Governor Nguyen Van Binh did not attend a face-to-face interpellation session at the National Assembly but he made a special report on bad debts. He said banks are unlikely to lower interest rates because they are now carrying costs to handle bad debts. He also represented his proposal for the formation of a debt trading company.
According to the Governor, they must bear the cost of processing loans so that banks cannot lower interest rates as desired. He also presented ideas before parliament trading company debt. This solution will be discussed in an upcoming meeting between the Prime Minister and scientists. The SBV was assigned to work out the project.
 
The public raised concerns over the outcome of this bad debt handling because they feared that this would help banks to have better balance sheets without solving the issue itself.
 
Past stories
In the past, there was a not always a happy ending for debt restructuring. The Minh Phung - Epco case left Vietinbank VND11 trillion of debts. Huy Hoang Garment - Construction Co., Ltd, owned by Le Van Kiem, sank into unpaid debt. The Politburo decided to approve the scheme submitted by the Government and the SBV which allowed borrowers with secured assets to enjoy a three-year delay in debt payment. After the hard time, Mr Le Van Kiem becomes a well-known entrepreneur whose name is closely connected to Long Thanh Golf Investment and Trading Joint Stock Company, the owner of Long Thanh Golf Course, the most beautiful of its kind in Southeast Asia. This debt restructuring helped the State to avoid a loss of VND500 billion, supported businesses to continue growing, and helped borrowers avoid a miserable ending. Vietinbank also managed to handle the debt, although it took quite a long time to settle security assets.
 
This proved that bad debts do not necessarily mean loss or throwaway. If they are restructured and bought/sold, they can become good investments in the future.

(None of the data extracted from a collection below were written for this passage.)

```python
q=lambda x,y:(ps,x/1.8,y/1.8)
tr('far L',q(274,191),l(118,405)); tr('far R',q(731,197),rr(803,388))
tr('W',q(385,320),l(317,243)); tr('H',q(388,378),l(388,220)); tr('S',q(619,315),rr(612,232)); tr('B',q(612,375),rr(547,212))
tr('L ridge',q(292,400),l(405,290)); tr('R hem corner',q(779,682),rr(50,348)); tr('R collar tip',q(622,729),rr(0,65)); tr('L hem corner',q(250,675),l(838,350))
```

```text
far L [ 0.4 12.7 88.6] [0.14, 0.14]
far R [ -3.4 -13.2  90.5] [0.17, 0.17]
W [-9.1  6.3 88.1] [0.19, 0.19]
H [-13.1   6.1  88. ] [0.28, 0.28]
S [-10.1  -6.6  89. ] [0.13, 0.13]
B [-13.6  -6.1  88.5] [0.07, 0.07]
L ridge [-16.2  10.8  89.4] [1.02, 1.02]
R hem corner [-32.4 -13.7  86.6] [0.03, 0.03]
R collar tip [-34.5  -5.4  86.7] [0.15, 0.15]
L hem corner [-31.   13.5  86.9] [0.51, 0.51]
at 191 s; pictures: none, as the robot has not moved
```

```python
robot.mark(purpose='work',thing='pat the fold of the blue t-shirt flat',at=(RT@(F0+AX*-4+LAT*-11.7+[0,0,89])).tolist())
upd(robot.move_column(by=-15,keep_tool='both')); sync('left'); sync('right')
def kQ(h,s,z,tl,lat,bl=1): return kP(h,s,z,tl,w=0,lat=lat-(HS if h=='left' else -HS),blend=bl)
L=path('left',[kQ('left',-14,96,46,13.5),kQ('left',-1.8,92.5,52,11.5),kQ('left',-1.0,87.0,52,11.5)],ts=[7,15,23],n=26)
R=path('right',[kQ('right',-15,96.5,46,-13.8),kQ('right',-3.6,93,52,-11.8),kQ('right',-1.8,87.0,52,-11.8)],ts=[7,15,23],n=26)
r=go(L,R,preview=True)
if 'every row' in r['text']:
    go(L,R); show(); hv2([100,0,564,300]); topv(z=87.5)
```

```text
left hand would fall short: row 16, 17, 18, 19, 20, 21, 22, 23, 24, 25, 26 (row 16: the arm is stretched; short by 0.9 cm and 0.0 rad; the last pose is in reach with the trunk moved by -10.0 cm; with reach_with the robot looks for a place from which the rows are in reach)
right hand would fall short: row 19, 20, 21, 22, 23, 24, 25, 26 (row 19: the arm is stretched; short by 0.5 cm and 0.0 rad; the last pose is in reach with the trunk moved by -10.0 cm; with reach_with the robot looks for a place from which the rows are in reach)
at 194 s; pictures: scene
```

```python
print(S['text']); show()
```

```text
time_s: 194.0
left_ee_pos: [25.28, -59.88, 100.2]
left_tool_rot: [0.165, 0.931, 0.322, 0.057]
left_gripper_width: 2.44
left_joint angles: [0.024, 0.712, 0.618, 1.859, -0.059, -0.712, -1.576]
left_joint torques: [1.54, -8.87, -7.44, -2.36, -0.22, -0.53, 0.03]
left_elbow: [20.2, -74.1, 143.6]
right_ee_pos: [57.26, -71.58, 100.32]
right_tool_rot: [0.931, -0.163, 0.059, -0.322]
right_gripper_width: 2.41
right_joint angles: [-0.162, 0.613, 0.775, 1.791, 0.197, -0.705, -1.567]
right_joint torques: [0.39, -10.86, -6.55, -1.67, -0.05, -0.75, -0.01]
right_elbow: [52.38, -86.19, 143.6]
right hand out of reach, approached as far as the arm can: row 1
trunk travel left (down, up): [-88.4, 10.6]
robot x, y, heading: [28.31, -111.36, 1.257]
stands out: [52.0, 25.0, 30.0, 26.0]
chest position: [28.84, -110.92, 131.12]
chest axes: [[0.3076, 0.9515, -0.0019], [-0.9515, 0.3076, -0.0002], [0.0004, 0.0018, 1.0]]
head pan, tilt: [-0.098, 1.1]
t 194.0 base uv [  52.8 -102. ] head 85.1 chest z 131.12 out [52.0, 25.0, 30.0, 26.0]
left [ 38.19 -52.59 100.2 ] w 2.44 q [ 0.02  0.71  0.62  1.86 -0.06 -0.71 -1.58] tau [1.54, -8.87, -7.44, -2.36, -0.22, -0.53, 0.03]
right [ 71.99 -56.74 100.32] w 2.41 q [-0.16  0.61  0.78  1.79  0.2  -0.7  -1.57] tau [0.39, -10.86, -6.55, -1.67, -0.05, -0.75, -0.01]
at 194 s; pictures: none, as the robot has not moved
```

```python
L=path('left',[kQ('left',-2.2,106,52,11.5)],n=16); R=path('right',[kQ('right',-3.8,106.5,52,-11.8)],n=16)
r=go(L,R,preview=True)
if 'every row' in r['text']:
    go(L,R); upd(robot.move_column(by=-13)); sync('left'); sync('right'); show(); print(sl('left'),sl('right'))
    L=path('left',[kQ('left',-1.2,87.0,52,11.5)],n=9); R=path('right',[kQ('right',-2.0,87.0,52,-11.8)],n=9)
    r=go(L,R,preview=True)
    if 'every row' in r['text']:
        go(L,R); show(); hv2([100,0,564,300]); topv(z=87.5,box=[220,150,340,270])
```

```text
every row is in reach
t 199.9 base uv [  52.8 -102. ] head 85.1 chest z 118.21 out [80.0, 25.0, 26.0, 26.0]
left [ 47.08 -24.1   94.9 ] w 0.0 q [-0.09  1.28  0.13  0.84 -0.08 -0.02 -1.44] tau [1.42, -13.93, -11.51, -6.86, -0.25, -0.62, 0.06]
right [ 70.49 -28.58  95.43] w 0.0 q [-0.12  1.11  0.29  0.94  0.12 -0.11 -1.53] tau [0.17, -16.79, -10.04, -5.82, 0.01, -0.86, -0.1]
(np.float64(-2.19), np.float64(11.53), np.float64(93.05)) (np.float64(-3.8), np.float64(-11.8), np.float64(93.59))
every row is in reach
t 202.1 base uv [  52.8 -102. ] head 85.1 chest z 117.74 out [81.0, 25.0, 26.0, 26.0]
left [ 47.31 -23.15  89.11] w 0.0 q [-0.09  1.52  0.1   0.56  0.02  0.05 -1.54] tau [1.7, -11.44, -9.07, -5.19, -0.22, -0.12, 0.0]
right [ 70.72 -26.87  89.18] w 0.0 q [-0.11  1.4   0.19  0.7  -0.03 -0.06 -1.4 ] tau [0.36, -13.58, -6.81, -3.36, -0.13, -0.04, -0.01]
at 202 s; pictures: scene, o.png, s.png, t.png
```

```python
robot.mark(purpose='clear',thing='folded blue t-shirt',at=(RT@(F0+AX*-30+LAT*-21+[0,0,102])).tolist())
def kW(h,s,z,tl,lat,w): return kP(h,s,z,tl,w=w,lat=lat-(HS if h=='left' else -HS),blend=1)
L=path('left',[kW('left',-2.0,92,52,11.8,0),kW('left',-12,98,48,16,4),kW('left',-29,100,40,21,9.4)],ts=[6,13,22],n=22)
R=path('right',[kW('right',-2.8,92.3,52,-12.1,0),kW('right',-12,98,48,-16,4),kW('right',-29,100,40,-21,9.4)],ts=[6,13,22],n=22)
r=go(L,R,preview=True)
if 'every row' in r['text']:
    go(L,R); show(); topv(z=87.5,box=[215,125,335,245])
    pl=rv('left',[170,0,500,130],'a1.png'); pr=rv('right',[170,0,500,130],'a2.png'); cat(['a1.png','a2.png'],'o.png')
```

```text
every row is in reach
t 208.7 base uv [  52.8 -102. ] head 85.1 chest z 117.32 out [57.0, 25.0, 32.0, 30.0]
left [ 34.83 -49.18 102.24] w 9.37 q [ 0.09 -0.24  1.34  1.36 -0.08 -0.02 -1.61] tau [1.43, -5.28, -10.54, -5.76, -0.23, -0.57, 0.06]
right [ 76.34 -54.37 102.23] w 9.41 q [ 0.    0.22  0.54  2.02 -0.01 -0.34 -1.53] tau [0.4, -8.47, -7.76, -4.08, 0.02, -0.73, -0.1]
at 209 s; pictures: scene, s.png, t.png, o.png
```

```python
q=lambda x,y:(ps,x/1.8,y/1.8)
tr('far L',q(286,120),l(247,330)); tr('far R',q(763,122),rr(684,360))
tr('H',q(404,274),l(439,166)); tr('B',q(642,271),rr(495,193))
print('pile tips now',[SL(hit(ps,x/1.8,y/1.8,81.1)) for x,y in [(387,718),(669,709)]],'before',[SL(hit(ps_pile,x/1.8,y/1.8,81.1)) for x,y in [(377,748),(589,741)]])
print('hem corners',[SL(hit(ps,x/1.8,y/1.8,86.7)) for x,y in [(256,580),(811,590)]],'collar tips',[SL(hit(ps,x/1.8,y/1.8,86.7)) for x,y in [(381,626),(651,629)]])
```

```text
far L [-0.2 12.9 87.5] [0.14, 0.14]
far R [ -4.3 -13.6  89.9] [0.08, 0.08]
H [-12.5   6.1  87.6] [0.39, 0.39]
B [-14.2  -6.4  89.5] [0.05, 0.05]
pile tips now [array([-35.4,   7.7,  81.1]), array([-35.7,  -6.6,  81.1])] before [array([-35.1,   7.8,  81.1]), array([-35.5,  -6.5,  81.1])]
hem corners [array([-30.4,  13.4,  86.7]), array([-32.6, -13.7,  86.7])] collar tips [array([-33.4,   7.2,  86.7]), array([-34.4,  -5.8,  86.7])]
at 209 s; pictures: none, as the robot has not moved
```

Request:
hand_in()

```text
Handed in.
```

The most important step for this is to evaluate and buy/sell debts in a transparent manner. Economist Le Dang Doanh said Vietnam should immediately set up a corporate debt purchasing fund. He said when companies are on the brink of collapse or have fallen into stagnation, it is urgent to have a fund to buy debts burdening companies which have good markets, possess advanced technologies, have large operating scales, and use large workforces. This will help businesses access bank loans to resume operations and generate jobs for workers. If they recover and develop after that, they may be listed on the stock exchange and the State can sell its stakes in those companies to take back capital.
 
Generally, all eyes are turning on the State, the State is the last resort for Vietnamese businesses for the time being.